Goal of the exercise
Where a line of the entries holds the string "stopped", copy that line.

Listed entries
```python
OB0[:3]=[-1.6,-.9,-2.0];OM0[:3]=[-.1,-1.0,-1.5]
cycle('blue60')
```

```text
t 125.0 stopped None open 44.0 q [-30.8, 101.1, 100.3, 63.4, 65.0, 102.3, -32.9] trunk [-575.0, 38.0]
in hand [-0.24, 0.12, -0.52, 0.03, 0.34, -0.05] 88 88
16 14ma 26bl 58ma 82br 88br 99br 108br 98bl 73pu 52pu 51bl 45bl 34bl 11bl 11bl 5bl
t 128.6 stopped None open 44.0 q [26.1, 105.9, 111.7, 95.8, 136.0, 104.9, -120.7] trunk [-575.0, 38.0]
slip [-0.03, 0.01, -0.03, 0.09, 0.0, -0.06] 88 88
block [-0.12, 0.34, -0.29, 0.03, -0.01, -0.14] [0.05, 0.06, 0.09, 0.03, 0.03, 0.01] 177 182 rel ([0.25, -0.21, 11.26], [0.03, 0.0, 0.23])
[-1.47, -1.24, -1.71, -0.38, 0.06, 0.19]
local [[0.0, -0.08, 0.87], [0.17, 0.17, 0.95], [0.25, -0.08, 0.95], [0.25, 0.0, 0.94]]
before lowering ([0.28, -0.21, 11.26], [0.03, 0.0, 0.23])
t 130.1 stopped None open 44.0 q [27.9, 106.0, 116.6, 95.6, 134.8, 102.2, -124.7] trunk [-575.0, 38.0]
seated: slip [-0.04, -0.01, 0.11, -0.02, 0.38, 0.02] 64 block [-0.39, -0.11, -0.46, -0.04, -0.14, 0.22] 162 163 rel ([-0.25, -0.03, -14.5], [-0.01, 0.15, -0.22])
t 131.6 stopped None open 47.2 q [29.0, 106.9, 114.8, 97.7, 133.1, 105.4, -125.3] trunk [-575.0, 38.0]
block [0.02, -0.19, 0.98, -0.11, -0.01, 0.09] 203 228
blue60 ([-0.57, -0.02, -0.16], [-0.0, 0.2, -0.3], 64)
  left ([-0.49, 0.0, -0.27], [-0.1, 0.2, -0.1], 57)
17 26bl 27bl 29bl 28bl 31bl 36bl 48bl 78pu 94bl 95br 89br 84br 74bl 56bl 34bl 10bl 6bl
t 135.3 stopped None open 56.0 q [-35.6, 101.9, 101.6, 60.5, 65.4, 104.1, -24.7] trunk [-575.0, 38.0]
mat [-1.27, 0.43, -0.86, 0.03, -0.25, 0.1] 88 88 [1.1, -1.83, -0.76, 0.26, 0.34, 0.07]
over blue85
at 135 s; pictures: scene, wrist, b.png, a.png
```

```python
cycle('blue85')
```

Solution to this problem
t 125.0 stopped None open 44.0 q [-30.8, 101.1, 100.3, 63.4, 65.0, 102.3, -32.9] trunk [-575.0, 38.0]
t 128.6 stopped None open 44.0 q [26.1, 105.9, 111.7, 95.8, 136.0, 104.9, -120.7] trunk [-575.0, 38.0]
t 130.1 stopped None open 44.0 q [27.9, 106.0, 116.6, 95.6, 134.8, 102.2, -124.7] trunk [-575.0, 38.0]
t 131.6 stopped None open 47.2 q [29.0, 106.9, 114.8, 97.7, 133.1, 105.4, -125.3] trunk [-575.0, 38.0]
t 135.3 stopped None open 56.0 q [-35.6, 101.9, 101.6, 60.5, 65.4, 104.1, -24.7] trunk [-575.0, 38.0]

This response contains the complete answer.